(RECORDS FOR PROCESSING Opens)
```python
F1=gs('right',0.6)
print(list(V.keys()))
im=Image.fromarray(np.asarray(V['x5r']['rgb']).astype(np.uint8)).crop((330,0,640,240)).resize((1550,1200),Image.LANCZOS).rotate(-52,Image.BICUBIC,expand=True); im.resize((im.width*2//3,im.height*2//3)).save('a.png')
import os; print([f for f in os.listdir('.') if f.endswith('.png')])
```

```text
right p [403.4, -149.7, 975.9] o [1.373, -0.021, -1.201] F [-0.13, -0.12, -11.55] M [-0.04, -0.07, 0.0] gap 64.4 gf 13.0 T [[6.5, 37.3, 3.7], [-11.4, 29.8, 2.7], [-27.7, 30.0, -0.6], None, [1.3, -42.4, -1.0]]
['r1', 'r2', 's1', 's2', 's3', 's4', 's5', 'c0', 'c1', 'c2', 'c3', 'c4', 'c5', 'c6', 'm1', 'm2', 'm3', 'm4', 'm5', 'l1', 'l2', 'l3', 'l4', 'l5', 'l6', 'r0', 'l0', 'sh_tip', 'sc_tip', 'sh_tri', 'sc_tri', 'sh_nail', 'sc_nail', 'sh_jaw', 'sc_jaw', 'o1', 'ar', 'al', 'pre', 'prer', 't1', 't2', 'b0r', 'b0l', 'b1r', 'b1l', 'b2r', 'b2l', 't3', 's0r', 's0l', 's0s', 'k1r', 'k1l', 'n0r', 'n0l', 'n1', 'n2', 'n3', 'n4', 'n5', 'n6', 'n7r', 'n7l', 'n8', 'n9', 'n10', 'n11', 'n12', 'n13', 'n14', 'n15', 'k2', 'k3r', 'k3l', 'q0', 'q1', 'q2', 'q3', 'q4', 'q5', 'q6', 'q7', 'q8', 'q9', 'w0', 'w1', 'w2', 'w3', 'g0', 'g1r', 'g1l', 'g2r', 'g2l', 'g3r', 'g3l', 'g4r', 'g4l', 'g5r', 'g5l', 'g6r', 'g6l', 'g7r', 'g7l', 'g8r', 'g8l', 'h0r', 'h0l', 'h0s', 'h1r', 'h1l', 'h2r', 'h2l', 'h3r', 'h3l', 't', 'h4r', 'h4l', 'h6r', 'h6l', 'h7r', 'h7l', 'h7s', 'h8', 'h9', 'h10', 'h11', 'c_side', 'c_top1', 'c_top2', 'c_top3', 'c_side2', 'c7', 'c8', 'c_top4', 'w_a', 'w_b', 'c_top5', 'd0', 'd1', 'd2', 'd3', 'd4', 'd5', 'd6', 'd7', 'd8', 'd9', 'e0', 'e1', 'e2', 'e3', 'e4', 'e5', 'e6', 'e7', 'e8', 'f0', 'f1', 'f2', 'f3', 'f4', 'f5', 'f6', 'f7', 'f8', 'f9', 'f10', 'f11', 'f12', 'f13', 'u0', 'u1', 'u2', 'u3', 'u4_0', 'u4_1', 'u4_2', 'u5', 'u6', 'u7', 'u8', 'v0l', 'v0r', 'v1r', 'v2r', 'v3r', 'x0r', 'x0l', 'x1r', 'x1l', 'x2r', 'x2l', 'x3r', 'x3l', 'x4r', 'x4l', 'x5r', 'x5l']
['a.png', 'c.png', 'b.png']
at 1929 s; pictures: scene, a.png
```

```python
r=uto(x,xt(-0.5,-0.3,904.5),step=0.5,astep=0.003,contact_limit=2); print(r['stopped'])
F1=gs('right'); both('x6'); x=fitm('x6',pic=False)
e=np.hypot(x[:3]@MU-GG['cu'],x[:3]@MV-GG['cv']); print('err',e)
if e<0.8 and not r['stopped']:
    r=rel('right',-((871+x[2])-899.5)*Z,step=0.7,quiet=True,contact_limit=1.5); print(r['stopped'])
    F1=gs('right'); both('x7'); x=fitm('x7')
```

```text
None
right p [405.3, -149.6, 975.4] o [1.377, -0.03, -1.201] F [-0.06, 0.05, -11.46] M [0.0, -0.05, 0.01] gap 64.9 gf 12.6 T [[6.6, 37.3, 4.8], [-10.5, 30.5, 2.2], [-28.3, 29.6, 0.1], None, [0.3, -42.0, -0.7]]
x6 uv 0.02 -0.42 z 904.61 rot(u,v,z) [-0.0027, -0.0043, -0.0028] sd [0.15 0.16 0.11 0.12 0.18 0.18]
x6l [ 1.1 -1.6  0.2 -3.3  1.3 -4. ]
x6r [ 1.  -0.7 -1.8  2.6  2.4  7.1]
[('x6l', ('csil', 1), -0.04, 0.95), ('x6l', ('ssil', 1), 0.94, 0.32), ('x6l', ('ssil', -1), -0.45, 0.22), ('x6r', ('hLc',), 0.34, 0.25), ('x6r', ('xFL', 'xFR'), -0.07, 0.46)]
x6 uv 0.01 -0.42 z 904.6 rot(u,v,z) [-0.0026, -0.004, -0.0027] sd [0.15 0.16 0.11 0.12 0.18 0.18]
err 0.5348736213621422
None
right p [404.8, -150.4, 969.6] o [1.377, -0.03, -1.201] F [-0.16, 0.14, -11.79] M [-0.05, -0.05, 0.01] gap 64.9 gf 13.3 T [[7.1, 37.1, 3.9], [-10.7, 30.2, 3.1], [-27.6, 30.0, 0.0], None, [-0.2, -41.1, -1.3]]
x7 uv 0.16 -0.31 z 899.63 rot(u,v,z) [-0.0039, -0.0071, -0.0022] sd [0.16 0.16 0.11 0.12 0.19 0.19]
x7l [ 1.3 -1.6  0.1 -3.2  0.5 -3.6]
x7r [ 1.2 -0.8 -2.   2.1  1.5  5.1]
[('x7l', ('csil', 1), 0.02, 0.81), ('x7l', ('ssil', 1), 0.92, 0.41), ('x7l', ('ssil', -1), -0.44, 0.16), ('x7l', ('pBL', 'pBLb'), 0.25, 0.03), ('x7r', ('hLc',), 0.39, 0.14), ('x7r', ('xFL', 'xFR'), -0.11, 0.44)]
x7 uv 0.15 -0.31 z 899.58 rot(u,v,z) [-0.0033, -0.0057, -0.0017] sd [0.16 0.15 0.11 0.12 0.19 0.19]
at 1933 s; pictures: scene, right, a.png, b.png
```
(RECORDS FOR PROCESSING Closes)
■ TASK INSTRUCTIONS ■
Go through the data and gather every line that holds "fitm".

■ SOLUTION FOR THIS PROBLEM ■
F1=gs('right'); both('x6'); x=fitm('x6',pic=False)
    F1=gs('right'); both('x7'); x=fitm('x7')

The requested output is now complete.